The Blame Game (repost)

Buckley, prophet and icon of the conservative prerogative, looks to Iraq and uses the “d” word:

Defeat.

But it’s a qualified kind of defeat. It’s not the fault of America or of George Bush or of the policies and practices that led to the war.

It’s the Iraqis, who, because of the shadowy evil among them, foiled the ideals of a great nation and were not yet ready for American greatness.

Our mission has failed because Iraqi animosities have proved uncontainable by an invading army of 130,000 Americans. The great human reserves that call for civil life haven’t proved strong enough. No doubt they are latently there, but they have not been able to contend against the ice men who move about in the shadows with bombs and grenades and pistols.

The Iraqis we hear about are first indignant, and then infuriated, that Americans aren’t on the scene to protect them and to punish the aggressors. And so they join the clothing merchant who says that everything is the fault of the Americans.

And they’re ungrateful to boot. It wasn’t the philosophy that was wrong, it was that we were too generous. Buckley even implies that maybe Saddam had a handle on the situation after all.

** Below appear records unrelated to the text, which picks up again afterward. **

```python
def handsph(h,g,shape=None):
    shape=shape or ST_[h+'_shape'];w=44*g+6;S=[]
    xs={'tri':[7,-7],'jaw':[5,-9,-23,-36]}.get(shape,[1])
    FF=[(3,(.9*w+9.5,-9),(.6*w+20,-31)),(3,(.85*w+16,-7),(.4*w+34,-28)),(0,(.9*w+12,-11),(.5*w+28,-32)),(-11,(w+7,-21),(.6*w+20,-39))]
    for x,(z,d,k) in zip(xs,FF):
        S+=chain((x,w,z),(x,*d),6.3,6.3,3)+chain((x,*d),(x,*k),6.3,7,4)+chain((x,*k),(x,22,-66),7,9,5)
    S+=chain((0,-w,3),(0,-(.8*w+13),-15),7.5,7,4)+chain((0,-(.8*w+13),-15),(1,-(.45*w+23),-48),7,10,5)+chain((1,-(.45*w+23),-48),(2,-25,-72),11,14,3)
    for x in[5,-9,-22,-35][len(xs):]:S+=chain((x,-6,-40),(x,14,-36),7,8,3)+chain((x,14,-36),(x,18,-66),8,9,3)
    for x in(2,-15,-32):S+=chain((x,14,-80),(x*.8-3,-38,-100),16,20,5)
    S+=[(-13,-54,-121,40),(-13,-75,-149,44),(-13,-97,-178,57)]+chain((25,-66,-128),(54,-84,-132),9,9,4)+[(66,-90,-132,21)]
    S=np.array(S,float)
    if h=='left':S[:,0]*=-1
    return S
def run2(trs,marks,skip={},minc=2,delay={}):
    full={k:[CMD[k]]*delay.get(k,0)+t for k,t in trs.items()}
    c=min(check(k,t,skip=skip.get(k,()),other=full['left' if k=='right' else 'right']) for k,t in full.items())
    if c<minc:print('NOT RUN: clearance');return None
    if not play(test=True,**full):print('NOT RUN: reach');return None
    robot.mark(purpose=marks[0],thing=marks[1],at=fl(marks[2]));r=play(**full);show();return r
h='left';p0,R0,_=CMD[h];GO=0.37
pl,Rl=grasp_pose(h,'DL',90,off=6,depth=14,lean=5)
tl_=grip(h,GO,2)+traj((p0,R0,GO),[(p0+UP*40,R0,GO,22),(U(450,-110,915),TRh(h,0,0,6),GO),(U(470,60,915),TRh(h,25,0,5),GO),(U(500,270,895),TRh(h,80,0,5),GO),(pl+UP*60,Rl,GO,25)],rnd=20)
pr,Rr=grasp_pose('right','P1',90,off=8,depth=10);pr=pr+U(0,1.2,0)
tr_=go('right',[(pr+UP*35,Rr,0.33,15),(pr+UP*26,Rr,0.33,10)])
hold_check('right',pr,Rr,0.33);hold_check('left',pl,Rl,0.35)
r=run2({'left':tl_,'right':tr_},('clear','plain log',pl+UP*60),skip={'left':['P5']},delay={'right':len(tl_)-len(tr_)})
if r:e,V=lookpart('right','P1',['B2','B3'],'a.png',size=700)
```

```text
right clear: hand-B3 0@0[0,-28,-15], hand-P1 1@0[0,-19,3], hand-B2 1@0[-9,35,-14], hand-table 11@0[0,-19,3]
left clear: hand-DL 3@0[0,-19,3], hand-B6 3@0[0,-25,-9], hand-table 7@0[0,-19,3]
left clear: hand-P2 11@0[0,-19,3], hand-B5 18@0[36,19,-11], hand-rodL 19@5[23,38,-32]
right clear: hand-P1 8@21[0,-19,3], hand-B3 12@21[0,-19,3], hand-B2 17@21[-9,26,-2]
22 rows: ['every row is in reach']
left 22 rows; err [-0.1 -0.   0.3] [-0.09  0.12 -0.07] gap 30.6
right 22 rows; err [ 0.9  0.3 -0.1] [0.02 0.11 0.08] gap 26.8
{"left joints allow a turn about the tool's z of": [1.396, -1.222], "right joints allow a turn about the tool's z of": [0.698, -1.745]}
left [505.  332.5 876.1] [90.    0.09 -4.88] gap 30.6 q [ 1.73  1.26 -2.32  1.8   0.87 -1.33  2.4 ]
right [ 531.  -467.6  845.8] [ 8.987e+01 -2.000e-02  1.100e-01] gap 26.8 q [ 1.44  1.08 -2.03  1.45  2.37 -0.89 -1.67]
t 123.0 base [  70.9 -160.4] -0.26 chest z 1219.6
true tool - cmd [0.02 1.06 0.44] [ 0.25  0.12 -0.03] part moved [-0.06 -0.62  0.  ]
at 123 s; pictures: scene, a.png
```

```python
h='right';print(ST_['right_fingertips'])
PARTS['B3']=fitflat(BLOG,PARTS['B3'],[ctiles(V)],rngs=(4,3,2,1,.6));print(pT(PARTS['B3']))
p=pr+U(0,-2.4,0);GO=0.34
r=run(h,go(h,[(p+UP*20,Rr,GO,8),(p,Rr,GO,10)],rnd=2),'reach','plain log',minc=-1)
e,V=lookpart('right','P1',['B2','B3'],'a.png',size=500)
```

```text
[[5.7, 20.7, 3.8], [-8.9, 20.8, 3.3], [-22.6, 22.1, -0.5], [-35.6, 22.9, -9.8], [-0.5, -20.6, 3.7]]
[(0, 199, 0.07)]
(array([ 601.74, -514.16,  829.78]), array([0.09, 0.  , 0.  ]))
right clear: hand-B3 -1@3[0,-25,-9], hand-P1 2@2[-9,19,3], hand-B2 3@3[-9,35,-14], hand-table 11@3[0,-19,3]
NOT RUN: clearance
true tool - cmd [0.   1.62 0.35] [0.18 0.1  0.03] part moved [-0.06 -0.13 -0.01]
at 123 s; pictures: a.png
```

Along with the more populist version of this same meme coming from O’Reilly (“It was the crazy-people underestimation.”) the next phase of the war cycle is taking shape.

… the administration has, now, to cope with failure. It can defend itself historically, standing by the inherent reasonableness of the postulates. After all, they govern our policies in Latin America, in Africa, and in much of Asia. The failure in Iraq does not force us to generalize that violence and antidemocratic movements always prevail.

It does call on us to adjust to the question, What do we do when we see that the postulates do not prevail – in the absence of interventionist measures (we used these against Hirohito and Hitler) which we simply are not prepared to take? It is healthier for the disillusioned American to concede that in one theater in the Mideast, the postulates didn’t work.

The alternative would be to abandon the postulates. To do that would be to register a kind of philosophical despair. The killer insurgents are not entitled to blow up the shrine of American idealism.

Our noble ideals simply couldn’t overcome the inherent evil in Iraq. The primitives were unable to evolve, even when we showed them the light.

How this squares with the fact that professional military and government planners told the adminstration from the beginning that the plan wouldn’t work remains a mystery. That certain traditional American ideals were deftly sidestepped is an invalid point for debate. Look for the storyline to be redirected at “I-told-you-so Democrats” who wanted us to fail from the beginning.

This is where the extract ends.